As a result of the racial tone of the campaign, Gore underperformed his past showings in the state’s rural areas as well as in sections of the state that had supported the 1968 segregationist presidential campaign of Alabama Gov. George Wallace. (Wallace took 34 percent of the statewide vote in his presidential bid.)

Brock won 51 percent to 47 percent, a 42,000 vote victory. He served until 1976 when he lost to Jim Sasser (D).

1974 Nevada Senate race: Paul Laxalt (R) vs. Harry Reid (D)

This open-seat race brought on by the retirement of Democratic Sen. Alan Bible pitted two future titans of state and national politics against each other.

Laxalt had lost a race 10 years earlier to Sen. Howard Cannon (D) by just 48 votes, then bounced back in 1966 to win the Silver State governorship. He left that post in 1971 to become a casino executive.

Reid was an up-and-coming Democratic lawmaker, having been elected to the Nevada General Assembly at age 28 in 1968. Two years later he ran and won the lieutenant governor’s race.

Laxalt held a comfortable early lead, but he saw his edge erode following the resignation of President Richard Nixon (R) and Nixon’s subsequent pardon by newly installed President Gerald Ford (R).

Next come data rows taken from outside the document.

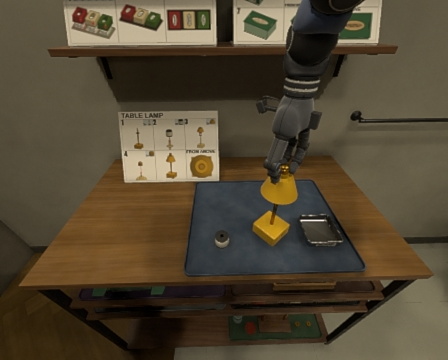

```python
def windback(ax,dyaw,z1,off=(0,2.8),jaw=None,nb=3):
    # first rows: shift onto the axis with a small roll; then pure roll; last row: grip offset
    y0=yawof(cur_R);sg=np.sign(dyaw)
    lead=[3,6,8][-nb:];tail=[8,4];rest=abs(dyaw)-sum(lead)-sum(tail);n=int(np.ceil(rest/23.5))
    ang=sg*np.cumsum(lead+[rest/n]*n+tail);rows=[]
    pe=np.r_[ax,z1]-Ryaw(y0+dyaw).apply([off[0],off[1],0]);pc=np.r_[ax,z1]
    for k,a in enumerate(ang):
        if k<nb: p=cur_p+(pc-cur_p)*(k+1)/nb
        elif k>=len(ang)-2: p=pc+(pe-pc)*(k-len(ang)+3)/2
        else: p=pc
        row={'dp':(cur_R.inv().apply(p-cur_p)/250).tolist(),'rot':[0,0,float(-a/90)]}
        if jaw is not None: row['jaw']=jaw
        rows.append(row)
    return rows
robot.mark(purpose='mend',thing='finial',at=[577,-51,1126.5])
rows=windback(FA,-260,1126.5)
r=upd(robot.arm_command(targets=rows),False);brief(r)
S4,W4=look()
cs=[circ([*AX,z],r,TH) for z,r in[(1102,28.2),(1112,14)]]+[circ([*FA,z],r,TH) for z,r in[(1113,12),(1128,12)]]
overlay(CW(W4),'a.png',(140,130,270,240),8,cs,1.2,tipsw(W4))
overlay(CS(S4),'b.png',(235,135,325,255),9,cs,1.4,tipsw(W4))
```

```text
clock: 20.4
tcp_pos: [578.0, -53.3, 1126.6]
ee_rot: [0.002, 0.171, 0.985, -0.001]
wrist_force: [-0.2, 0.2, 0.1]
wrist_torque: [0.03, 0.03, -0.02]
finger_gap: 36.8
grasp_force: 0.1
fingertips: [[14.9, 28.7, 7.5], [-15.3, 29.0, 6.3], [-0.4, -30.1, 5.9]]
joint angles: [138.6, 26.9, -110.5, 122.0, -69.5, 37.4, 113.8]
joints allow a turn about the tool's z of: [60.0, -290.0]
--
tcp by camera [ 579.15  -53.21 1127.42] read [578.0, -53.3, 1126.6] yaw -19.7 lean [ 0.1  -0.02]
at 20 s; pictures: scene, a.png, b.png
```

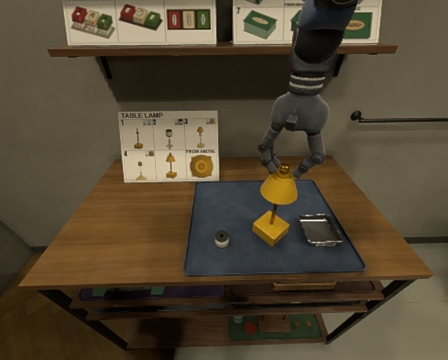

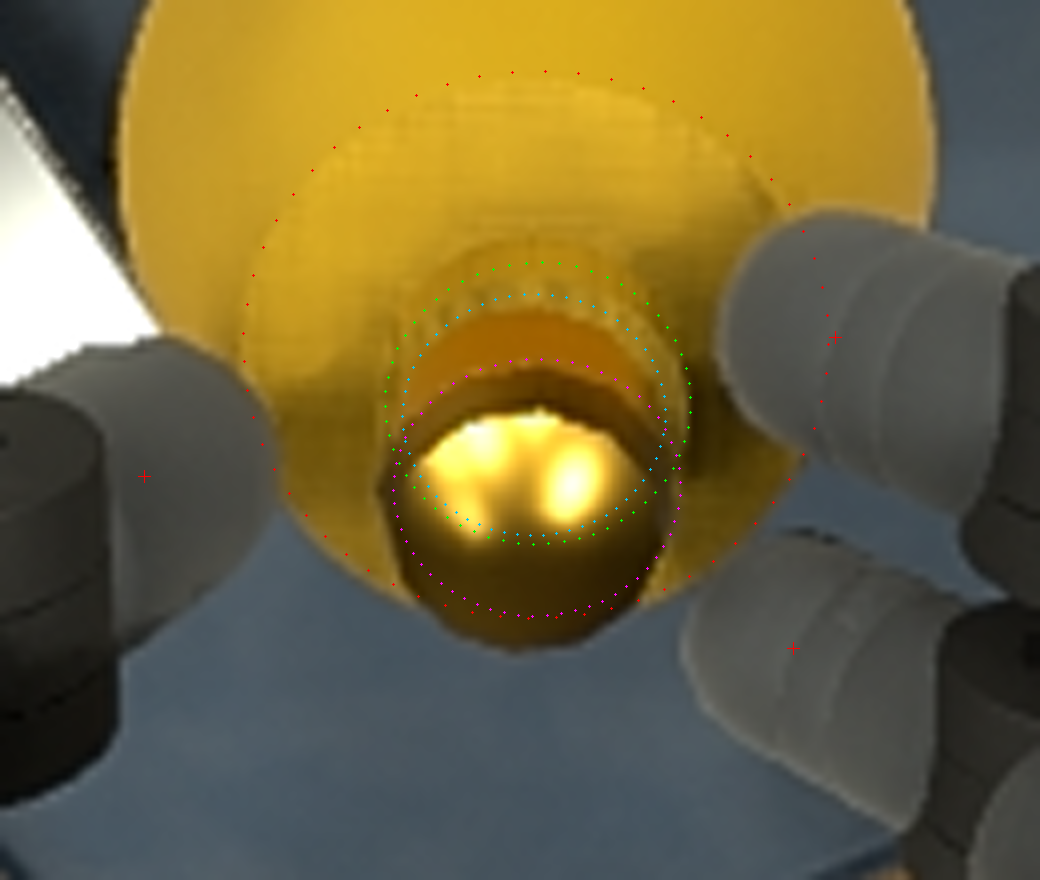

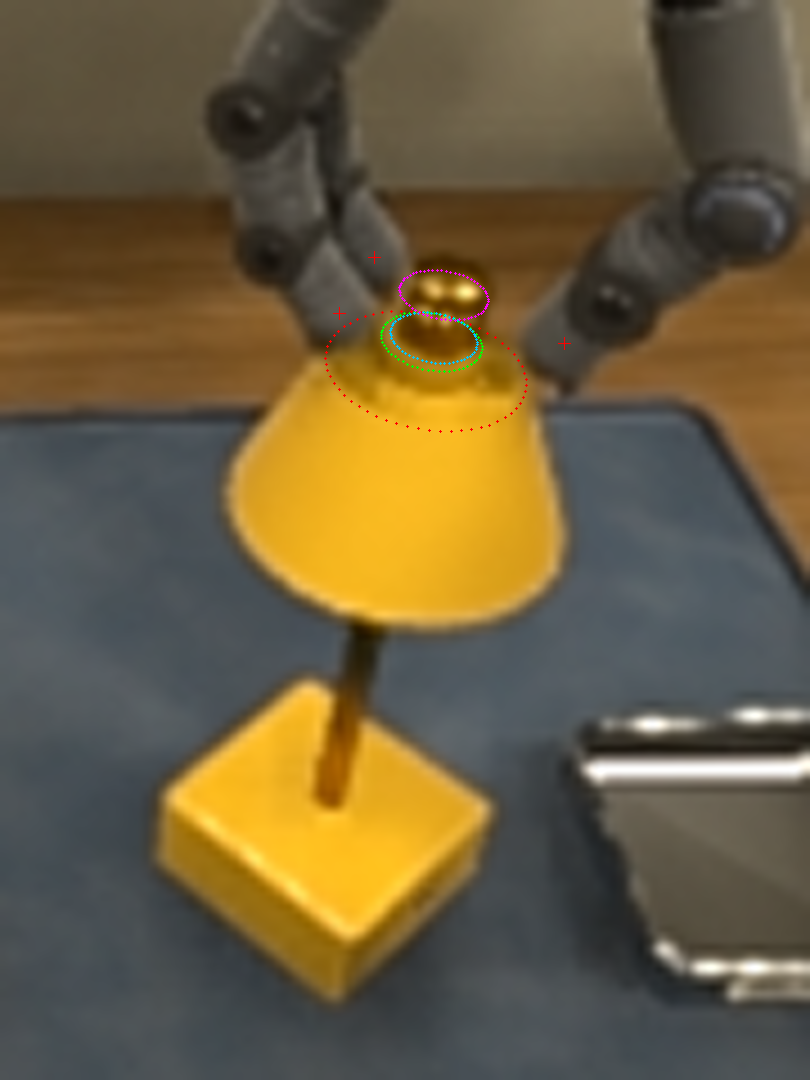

In the final count on election night 1974, Laxalt held a 624-vote lead. A recount trimmed Laxalt’s margin to 611 votes. Laxalt served until 1986. Reid later won election to the Senate and now serves as Minority Leader.

1980 Idaho Senate race: Frank Church (D) vs. Steve Symms (R)

First elected to the Senate in 1956 at age 32, Church — the head of a high-profile committee that investigated controversial activities by U.S. intelligence officials — appeared to be in strong shape heading into the 1980 race.

Three things happened that changed that calculus.

First, a group known as Anybody But Church formed that began bashing the Senator for his alleged liberal stances more than a year before the election. ABC was one facet of a movement organized by the National Conservative political action committee (NCPAC) to oust Democratic Senators.

Second, conservative Rep. Steve Symms, who had held the 1st district House seat from 1972 to 1980, decided to challenge Church.

And finally, President Jimmy Carter ran a disastrous re-election campaign against Ronald Reagan, winning just 25 percent of Idaho’s votes and conceding the election before the polls had even closed in the state.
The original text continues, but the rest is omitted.